In fact the Islands were not "sold". The Americans demanded that the Archipelago be turned over to them, which Spain, having lost the war and being threatened with a renewal of the war, could not resist. But $20 million were paid to "compensate" for installations and improvements.
Installations, like buildings, could of course be paid for. But how do you "compensate" for "improvements" if those were of a cultural kind? How much, for instance, should be paid for the enormous advance in education?
How pay for the cultural evolution that made possible the development of a person like Rizal" Or the del Pilars? Or the Lunas? Or Apolinario Mabini?

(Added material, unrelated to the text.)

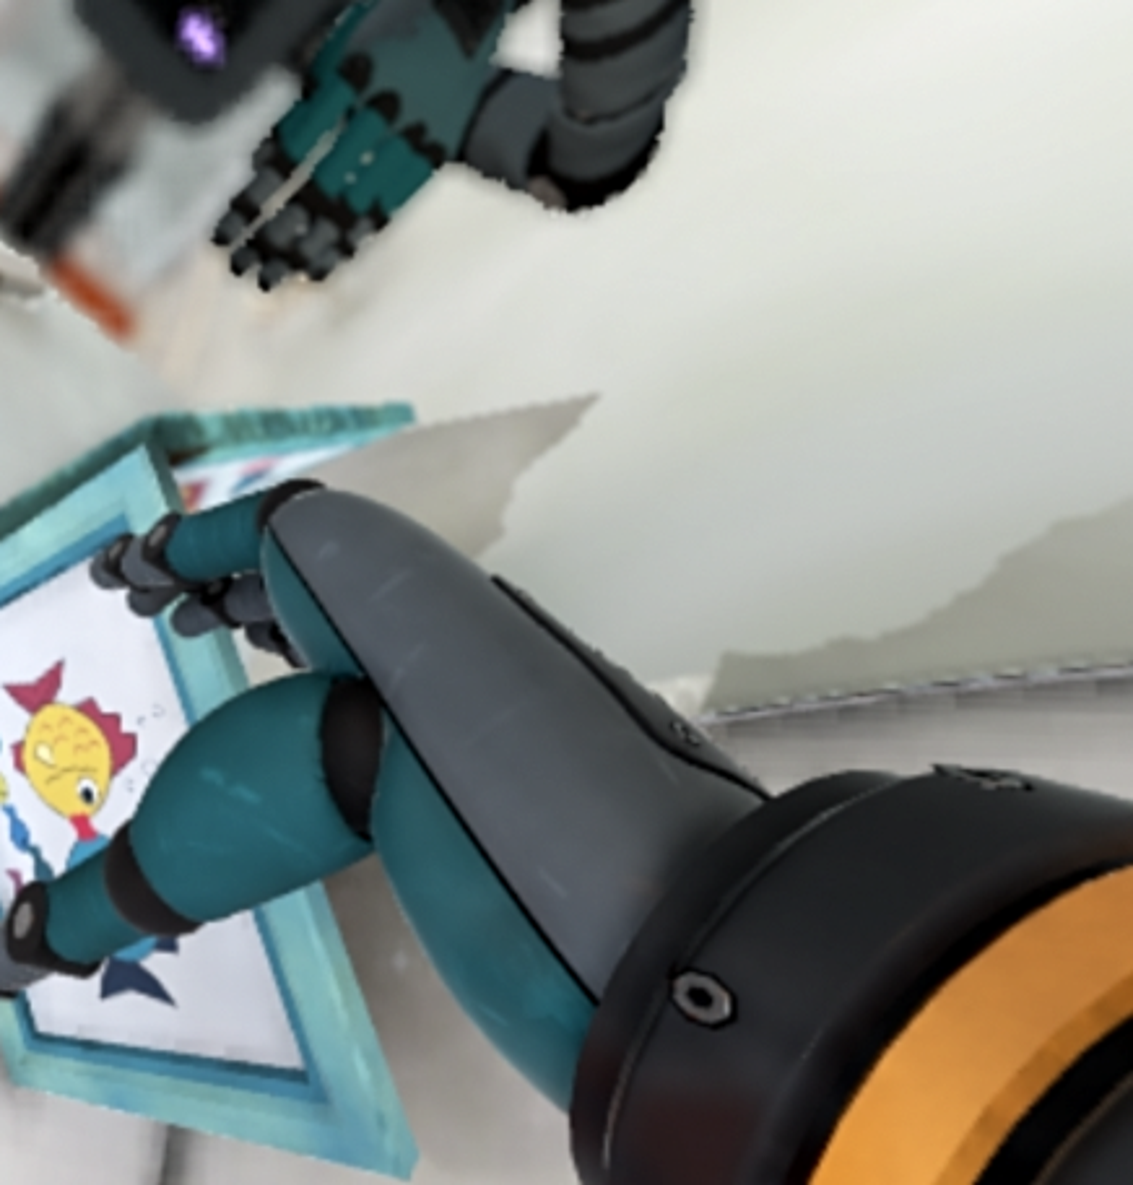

Recently much printers ink was used concerning a small canvas by Juan Luna described as "priceless" by Malacañang and bought for P50 million, using money that belonged to the government workers pension fund. Where did Juan Luna learn to paint?

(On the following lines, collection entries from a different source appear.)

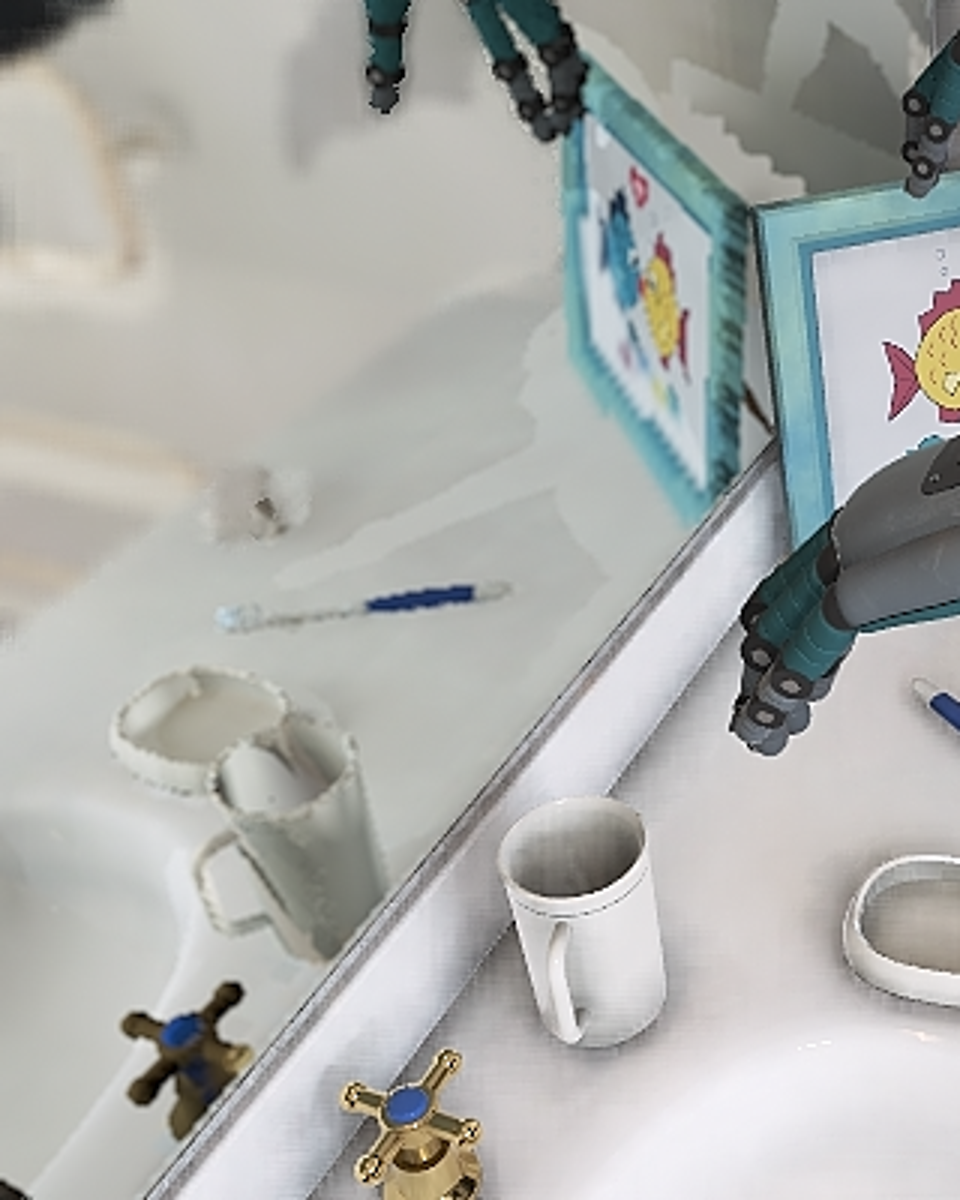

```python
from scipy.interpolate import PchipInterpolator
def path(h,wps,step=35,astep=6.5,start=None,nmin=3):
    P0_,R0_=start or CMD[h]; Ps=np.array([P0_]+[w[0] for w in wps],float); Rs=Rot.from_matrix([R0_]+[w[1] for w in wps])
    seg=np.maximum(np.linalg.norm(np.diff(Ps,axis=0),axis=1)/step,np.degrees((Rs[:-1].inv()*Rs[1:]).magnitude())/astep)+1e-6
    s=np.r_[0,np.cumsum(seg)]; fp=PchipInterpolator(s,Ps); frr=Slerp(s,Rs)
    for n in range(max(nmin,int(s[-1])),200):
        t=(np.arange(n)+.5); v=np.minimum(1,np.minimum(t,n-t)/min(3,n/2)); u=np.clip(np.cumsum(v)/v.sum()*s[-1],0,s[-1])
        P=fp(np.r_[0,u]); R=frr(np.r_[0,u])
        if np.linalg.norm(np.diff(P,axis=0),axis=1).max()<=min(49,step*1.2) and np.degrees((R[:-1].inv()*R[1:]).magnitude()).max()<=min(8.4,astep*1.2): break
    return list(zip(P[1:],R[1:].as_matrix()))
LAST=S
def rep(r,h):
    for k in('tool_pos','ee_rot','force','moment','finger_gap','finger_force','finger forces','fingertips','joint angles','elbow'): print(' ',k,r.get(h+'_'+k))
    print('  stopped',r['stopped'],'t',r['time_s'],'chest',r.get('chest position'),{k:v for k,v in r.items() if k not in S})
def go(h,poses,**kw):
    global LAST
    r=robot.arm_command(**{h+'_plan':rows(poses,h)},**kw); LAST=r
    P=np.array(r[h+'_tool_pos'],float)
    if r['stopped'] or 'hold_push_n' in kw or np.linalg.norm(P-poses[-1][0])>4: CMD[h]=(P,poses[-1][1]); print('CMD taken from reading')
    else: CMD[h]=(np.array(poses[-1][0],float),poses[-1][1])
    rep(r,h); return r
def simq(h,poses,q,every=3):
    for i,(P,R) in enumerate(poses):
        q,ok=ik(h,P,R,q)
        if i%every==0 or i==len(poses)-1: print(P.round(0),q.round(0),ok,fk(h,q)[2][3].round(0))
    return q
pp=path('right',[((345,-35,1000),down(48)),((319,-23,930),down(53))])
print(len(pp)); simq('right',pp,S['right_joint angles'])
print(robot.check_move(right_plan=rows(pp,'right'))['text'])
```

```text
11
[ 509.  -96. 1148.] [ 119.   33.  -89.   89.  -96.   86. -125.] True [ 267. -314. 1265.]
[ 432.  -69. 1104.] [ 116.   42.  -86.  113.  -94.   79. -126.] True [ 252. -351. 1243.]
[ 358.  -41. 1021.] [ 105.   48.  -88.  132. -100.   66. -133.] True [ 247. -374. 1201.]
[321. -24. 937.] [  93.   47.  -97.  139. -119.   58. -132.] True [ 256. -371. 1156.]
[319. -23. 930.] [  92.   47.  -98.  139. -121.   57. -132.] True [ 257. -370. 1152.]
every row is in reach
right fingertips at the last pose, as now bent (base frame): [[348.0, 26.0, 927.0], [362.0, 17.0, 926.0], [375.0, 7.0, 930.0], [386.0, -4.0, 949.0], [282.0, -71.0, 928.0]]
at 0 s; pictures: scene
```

Juan Luna and Felix Resurreccion Hidalgo won the first and second prizes in an international art competition in Europe. They had studied painting there. But they had learned the basics of the art in Manila. There is a letter from Resurreccion Hidalgo to Rizal in Manila telling him that the art classes in Madrid were far inferior to those in Manila.

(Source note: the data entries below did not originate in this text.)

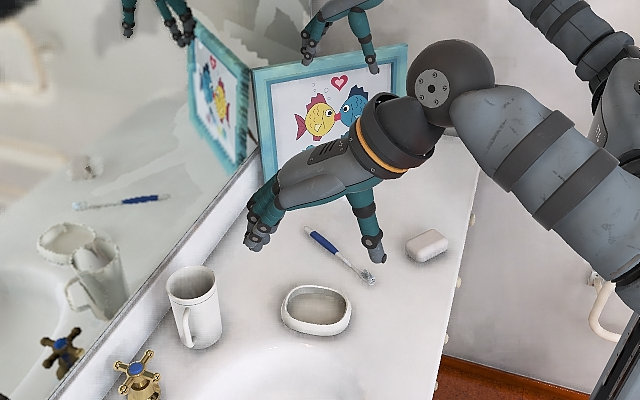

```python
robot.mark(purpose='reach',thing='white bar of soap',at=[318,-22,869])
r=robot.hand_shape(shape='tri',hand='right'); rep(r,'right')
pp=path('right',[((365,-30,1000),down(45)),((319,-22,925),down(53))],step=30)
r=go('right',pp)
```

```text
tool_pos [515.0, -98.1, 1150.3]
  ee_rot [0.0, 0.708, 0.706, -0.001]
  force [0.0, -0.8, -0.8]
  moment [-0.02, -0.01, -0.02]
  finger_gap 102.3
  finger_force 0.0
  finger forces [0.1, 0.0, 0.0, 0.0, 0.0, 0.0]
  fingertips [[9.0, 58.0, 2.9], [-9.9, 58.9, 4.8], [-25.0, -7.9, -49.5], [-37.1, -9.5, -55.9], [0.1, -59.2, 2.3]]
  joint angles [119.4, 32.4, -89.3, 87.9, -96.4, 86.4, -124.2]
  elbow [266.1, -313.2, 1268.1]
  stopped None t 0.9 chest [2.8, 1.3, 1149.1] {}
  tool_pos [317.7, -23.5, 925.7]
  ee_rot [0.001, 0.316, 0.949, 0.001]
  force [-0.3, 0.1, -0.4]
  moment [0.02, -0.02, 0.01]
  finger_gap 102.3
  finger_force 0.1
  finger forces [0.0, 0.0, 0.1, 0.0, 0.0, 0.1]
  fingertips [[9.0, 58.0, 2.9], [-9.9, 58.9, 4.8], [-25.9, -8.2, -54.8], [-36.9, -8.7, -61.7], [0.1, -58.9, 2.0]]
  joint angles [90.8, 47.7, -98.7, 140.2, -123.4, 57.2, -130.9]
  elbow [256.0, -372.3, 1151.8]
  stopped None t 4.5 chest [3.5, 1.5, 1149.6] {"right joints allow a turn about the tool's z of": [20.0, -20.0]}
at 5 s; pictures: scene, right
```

When Rizal was in exile in Dapitan he sculpted a bust of a dead Spanish Jesuit whom he had known when he was a student. That was Father Jose Ignacio Guerrico, one of the pioneers of the mission of Tamontaca in southern Mindanao. The bust was so good, so lifelike, that after Rizals death it was brought to the International Exposition in St. Louis as an example of Philippine art. There it was awarded a gold medal.
That was the state of culture that had been attained in the Philippines when the country changed hands and became (as the Filipino poet Cecilio Apostol said at the time) nuevamente ilota (once again enslaved). We were in fact not enslaved. We were "benevolently assimilated", and only three decades later, in 1935, we became a self-governing commonwealth.